Diabetes Drug Actos Linked to High Risk of Bladder Cancer

Recent research has linked the diabetes drug Actos to a risk of bladder cancer. Users may face an increased risk the longer the medication is used. In August 2011, dihydrocodeine 30mg the FDA approved new warning label information about the potential risk of bladder cancer from Actos, ActoPlus Met and Duetact, which all contain the active ingredient pioglitazone. Users are now advised to contact their doctor if the experience possible signs of bladder cancer while using Actos. Possible symptoms include red color in the urine, new or worsening urinary urgency or pain during urination.

Actos was introduced by Takeda Pharmaceuticals in 1999. As a result of aggressive marketing, the drug manufacturer generated over $3billion in Actos sales in 2010 alone.

he FDA has issued a new warning of increased bladder cancer risk associated with use of the diabetes drug Actos (pioglitazone).

The warning comes after a review of data from a five-year analysis of an ongoing study of Actos by the manufacturer, Takeda Pharmaceuticals.

The results show that although there was no increased risk of bladder cancer among Actos users overall, there was an increased risk of bladder cancer among those who had used the drug the longest. There was also a greater risk of bladder cancer among Actos users who had been exposed to the highest cumulative dose of the drug.

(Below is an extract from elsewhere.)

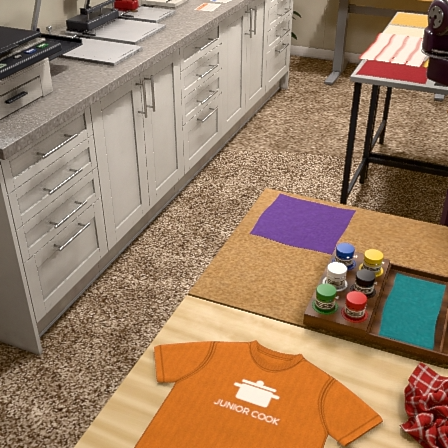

Officials say information about this risk will be added to the label of the drug as well as the patient medication guide.

FDA officials say in light of this new information, Actos should not be prescribed to people with bladder cancer or people with a history of bladder cancer.

In September, the FDA launched a safety review of Actos after initial data from the manufacturer’s ongoing 10-year study suggested that the drug may increase the risk of bladder cancer.

The agency says it is also aware of a recent epidemiological study in France that also suggests an increased risk of bladder cancer associated with Actos. Based on this study, France has suspended use of the drug and advised not starting Actos in new patients.

Actos is part of a class of drugs known as thiazolidinediones that is used to treat type 2 diabetes. It is designed to help control blood sugar levels by increasing the body’s sensitivity to insulin.

If you or a loved one has type 2 diabetes and has taken Actos for over a year and developed bladder cancer, contact the injury lawyers at the Manchin Injury Law Group to obtain a free case evaluation at 304-367-1862.

Legal claims are being pursued for users of Actos, ActoPlus Met, and Duetact who have been diagnosed with bladder cancer as a result of Takeda Pharmaceutical’s failure to adequately research the medication or warn about the side effects.